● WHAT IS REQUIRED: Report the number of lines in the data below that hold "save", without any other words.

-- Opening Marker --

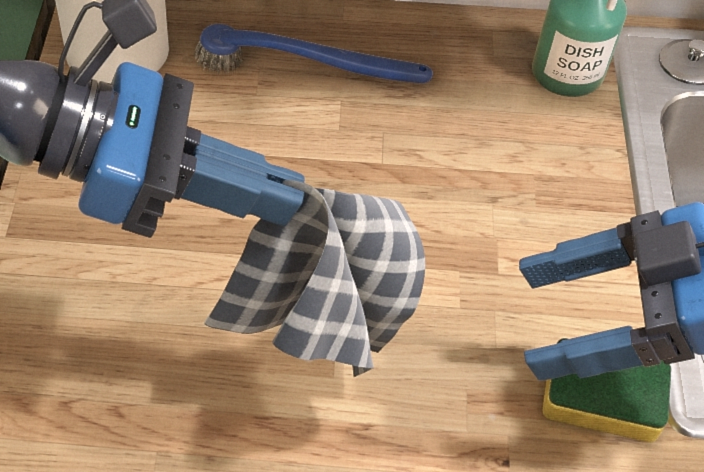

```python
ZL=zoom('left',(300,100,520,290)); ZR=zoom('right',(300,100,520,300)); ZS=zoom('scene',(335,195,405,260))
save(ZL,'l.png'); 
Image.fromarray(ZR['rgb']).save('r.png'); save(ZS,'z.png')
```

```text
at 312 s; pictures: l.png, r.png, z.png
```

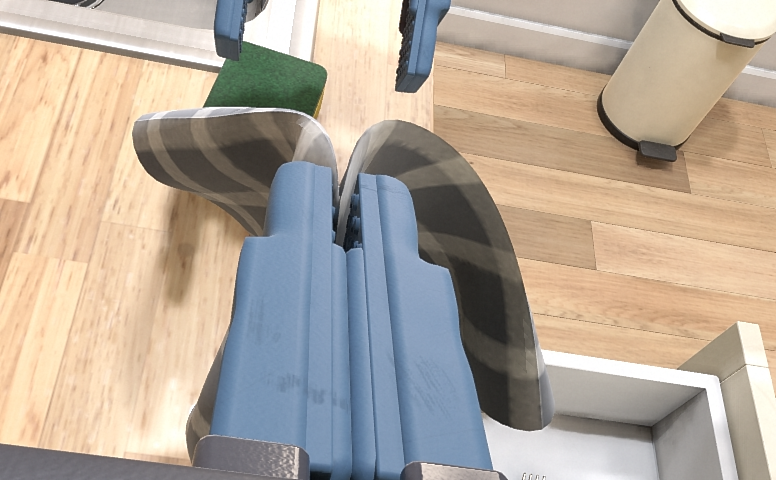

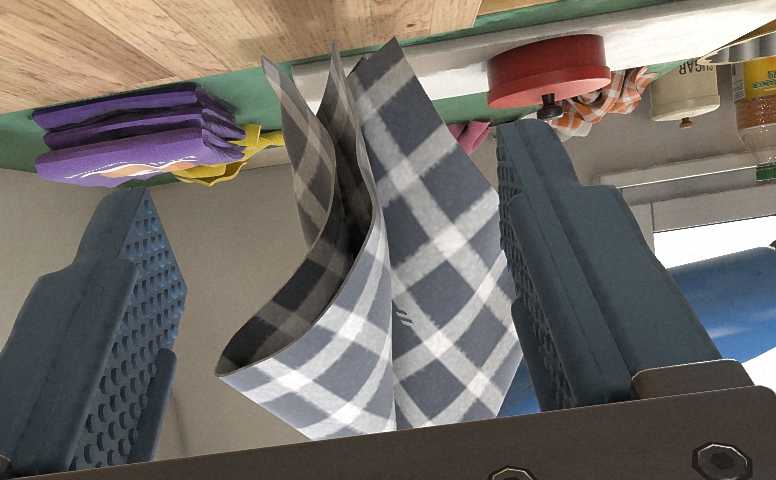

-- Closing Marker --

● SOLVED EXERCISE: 2